Luego de largos años de esfuerzos democratizadores para tener una legislación electoral a la medida, los partidos políticos que son los actores principales de la transición nos obsequian con una ingeniosa invención que mucho tiene de farsa y retroceso: las precampañas.
Las precampañas son de alguna manera una forma más grilla que inteligente de eludir el juego limpio a que la ley los obliga. Listos como son, los precandidatos aprovechan los huecos legales sacando ventajas de la situación sin temores ni cortapisas. Como se trata de actos internos, regidos por sus propios criterios, durante el periodo de precampaña partidos y precandidatos pueden hacer casi todo lo que quieran con tal de conseguir que su imagen crezca.

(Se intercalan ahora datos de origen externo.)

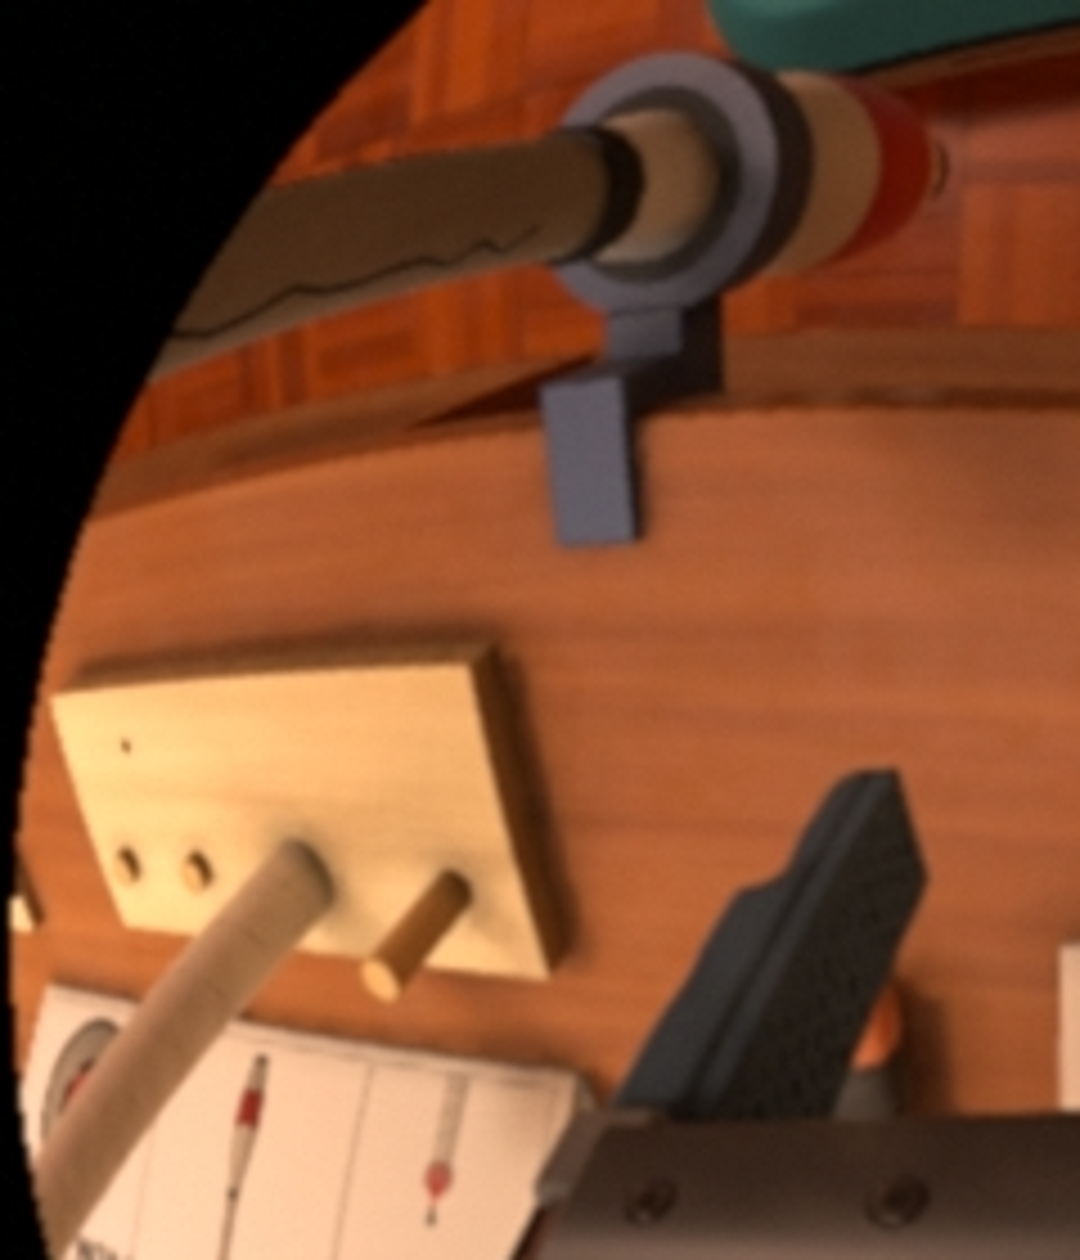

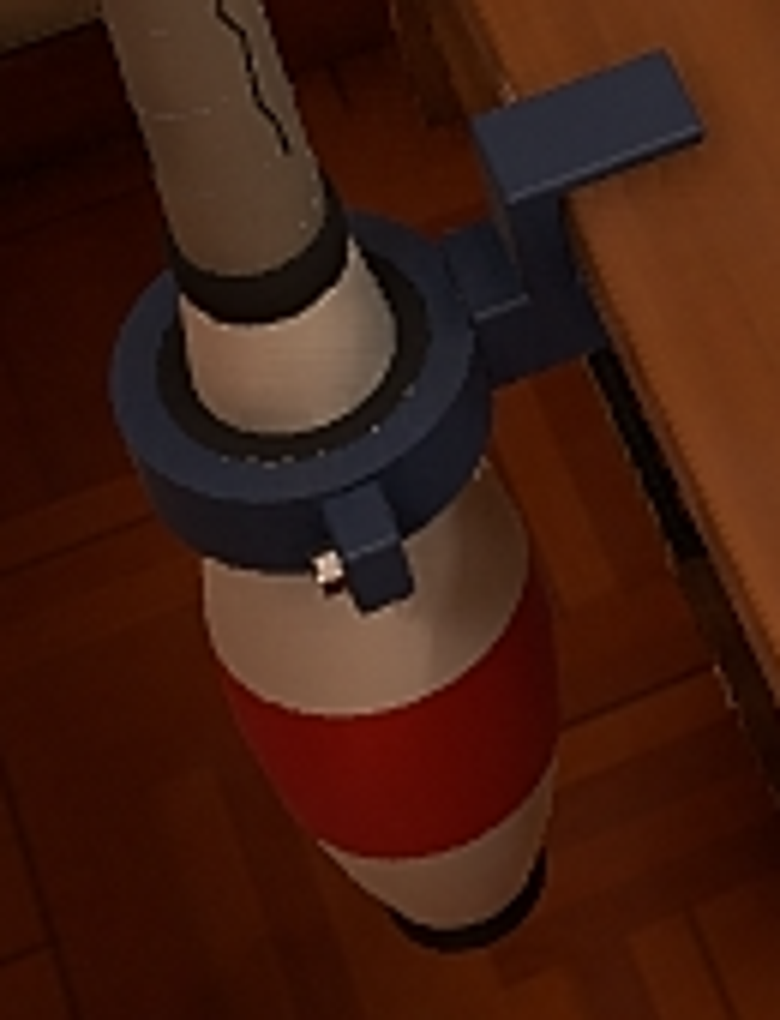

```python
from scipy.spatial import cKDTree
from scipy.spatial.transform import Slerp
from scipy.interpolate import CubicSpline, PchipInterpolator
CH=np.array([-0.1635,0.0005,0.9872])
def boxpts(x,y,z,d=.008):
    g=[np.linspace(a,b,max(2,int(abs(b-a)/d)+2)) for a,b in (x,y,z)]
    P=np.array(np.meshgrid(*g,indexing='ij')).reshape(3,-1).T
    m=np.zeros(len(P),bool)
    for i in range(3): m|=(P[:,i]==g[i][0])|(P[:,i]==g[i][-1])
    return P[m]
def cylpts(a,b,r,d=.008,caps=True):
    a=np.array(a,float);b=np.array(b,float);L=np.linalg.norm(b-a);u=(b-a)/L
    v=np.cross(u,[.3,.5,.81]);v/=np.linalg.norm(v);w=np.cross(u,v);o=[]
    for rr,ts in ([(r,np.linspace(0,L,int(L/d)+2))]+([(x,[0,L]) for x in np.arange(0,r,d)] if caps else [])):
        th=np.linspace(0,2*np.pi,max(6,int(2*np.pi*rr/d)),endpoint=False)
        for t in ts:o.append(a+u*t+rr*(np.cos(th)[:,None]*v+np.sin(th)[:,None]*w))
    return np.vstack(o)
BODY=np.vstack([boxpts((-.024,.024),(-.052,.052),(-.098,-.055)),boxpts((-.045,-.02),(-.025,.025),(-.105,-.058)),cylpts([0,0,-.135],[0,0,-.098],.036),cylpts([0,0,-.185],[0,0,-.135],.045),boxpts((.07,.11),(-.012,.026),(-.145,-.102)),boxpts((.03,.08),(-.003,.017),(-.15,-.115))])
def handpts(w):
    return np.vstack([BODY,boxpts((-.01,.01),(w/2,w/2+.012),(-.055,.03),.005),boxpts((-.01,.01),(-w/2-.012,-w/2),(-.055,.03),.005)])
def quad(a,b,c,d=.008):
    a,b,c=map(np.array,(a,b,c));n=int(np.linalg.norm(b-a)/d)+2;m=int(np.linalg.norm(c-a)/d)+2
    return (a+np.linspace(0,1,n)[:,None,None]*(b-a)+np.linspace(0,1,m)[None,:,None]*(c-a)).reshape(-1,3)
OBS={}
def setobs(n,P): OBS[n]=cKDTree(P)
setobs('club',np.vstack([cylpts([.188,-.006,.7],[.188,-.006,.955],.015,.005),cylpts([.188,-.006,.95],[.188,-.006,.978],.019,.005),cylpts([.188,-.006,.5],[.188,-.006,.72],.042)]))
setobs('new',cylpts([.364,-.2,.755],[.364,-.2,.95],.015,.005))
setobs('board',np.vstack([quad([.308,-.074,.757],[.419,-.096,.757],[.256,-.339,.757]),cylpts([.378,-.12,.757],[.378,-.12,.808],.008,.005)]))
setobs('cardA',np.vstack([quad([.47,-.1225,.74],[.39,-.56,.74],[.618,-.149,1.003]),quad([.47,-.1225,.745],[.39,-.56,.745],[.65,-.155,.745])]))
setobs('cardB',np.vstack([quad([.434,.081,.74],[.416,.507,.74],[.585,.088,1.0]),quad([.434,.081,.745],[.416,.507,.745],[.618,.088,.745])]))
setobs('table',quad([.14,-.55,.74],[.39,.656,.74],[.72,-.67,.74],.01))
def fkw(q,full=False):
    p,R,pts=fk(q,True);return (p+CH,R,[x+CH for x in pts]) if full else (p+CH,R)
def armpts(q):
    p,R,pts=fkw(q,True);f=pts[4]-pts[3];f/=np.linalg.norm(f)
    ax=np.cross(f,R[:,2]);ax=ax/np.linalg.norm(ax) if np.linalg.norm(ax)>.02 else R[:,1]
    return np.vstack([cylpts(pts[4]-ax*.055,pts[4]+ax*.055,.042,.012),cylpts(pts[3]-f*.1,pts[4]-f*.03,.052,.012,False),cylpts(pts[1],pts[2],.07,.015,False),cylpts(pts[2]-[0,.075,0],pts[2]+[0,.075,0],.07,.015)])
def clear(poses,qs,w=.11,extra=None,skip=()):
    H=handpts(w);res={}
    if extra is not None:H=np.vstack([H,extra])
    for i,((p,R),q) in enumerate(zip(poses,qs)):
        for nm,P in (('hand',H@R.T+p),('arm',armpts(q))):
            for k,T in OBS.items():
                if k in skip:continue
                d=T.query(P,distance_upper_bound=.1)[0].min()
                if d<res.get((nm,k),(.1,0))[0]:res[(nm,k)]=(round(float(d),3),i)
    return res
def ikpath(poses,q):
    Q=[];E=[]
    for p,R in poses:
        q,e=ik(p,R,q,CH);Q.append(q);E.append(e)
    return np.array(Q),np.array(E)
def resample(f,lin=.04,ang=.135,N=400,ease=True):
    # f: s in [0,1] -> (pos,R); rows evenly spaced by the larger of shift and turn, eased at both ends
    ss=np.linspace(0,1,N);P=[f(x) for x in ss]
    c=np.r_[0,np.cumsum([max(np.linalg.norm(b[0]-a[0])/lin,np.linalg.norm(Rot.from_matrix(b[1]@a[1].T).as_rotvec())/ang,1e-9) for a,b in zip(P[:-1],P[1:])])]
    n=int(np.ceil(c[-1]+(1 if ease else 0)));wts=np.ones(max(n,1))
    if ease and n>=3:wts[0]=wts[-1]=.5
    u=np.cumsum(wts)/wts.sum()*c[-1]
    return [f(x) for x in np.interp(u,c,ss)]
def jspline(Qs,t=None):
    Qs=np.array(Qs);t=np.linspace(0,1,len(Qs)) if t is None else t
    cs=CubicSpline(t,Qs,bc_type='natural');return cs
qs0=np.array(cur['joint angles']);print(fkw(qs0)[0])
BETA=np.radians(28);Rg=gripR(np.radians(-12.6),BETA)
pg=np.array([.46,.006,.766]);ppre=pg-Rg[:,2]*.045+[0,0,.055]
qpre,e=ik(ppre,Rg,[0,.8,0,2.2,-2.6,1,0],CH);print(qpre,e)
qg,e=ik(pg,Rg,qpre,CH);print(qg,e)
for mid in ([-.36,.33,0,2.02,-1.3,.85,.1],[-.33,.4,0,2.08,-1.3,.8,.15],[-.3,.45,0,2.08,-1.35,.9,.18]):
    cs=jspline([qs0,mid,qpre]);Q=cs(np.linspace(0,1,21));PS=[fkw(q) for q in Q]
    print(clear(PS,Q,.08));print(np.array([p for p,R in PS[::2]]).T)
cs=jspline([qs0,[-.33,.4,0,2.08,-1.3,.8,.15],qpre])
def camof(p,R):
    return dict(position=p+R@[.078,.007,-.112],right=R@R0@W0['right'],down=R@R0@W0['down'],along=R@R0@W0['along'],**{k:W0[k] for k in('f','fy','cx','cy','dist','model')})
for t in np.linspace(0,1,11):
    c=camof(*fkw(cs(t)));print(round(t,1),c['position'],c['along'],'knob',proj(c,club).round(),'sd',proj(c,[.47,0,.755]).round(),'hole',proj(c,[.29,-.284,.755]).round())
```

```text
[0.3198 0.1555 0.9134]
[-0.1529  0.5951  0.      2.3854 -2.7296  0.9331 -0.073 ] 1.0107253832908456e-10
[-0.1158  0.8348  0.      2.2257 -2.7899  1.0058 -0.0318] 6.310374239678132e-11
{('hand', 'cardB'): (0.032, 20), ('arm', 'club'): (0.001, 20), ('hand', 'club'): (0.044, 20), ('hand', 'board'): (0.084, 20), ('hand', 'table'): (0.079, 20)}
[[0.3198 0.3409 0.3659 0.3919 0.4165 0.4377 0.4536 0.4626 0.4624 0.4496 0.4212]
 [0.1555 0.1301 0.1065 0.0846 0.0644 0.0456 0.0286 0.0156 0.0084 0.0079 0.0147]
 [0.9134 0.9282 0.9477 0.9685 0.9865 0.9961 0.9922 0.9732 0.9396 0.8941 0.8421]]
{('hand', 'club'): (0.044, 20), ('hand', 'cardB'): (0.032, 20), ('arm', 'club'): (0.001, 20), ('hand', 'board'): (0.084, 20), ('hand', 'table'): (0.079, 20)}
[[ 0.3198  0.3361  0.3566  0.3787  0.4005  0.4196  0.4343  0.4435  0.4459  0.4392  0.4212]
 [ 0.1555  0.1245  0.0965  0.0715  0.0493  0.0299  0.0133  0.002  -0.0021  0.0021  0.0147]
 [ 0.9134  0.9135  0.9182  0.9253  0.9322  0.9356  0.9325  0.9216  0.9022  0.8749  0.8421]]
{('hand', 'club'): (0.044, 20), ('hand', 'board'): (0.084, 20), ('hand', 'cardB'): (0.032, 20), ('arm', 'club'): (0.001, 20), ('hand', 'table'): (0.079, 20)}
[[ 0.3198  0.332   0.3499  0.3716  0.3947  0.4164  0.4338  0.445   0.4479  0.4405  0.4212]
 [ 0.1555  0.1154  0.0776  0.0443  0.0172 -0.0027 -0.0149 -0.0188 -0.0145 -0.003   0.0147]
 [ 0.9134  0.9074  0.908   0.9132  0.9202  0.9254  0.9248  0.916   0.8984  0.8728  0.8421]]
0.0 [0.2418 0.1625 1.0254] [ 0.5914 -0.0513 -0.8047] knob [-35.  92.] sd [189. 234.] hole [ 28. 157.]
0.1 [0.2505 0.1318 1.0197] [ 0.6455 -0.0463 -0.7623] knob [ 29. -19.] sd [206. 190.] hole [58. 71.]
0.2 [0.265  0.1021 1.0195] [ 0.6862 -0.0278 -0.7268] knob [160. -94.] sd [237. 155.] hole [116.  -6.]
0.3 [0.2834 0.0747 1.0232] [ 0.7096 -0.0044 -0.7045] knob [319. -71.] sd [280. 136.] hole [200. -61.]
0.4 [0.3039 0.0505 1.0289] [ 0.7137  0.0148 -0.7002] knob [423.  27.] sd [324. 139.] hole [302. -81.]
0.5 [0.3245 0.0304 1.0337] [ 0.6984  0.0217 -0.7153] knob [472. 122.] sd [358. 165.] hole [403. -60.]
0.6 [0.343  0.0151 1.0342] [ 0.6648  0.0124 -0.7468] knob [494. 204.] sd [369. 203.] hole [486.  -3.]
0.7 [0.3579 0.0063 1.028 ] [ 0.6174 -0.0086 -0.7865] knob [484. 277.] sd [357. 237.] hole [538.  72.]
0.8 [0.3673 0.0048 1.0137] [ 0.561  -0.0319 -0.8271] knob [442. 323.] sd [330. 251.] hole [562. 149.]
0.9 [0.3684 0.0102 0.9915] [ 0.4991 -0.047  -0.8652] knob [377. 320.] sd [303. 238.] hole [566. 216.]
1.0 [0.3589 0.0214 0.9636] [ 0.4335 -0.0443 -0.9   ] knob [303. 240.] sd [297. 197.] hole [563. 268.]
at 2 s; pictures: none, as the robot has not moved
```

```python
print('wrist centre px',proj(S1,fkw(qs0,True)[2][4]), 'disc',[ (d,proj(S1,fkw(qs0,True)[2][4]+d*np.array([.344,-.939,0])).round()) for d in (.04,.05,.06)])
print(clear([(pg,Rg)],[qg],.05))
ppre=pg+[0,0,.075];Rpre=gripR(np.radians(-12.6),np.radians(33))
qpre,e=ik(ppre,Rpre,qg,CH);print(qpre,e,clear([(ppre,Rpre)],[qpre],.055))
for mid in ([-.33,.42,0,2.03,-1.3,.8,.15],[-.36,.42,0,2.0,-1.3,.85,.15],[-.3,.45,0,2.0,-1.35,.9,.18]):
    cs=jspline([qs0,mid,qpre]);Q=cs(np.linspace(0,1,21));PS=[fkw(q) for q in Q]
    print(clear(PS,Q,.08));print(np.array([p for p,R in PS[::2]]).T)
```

Nadie controla los dineros con los que se pagan costosas acciones de propaganda, dejando que los particulares se retraten a placer con la chequera en la mano ante la ventanilla de su gallo predilecto. Exactamente lo contrario de lo que se permite durante el proceso regulado por la ley. En las precampañas casi todo se vale, lo mismo la cargada en el PRI y el PAN que el madruguete en el PRD y allá con su pan se lo coman los militantes activos de cada instituto. Las precampañas, que en algunos partidos son una manera de respirar en democracia, suelen responder, paradójicamente, a los más viejos impulsos de la más vieja cultura política nacional.
Esta prisa por anticipar las campañas formales contrasta con la escasez casi absoluta de planteamientos definitorios. La verdad es que ante tanta superficialidad uno se pregunta si fuera de las formalidades hay algún contenido verdaderamente específico, algo que distinga en positivo a cada partido más allá de sus muy visibles defectos. La batalla de las formas suplanta, en efecto, la guerra de los contenidos, de modo tal que la grisura de planteamientos y el espectáculo desastroso de las precampañas difícilmente pueden servir como estímulo atractivo para la disputa electoral.
Mucho se ha dicho y escrito sobre las alianzas, pero hoy ya es posible advertir que el asunto tiene que ver más con la propaganda que con un planteamiento estratégico, asumido seriamente. Si no se discuten siquiera los temas en los cuales es factible buscar un acuerdo entre las diferentes oposiciones, ¿qué puede esperarse tratándose de los asuntos verdaderamente sensibles, como el aborto y otras cuestiones semejantes, por no hablar de problemas candentes como el de Chiapas o la política económica? ¿Habrá en la campaña presidencial una definición categórica de los partidos sobre estos asuntos? Ya veremos.
Si a todo esto le añadimos el cálculo electoral que lleva a los partidos a esconder bajo un discurso publicitario sus genuinos planteamientos, no debería extrañarnos que antes de tener una democracia consolidada vivamos ya algunos de los rasgos del peor de los desencantos.
Los meses que vienen van a ser particularmente duros. Las precampañas pondrán en tensión fuerzas e intereses muy poderosos que no tienen por costumbre dirimir democráticamente sus diferencias. Problemas aparentemente alejados del escenario partidista adquirirán inusitados perfiles y virulencia y la estabilidad, imprescindible para el proceso electoral, se verá sujeta a enormes presiones y sacudidas. Es probable que el Congreso apruebe algo con relación a las precampañas, pero ¿no sería necesario que los partidos actuaran en este punto con genuina responsabilidad, desde ahora?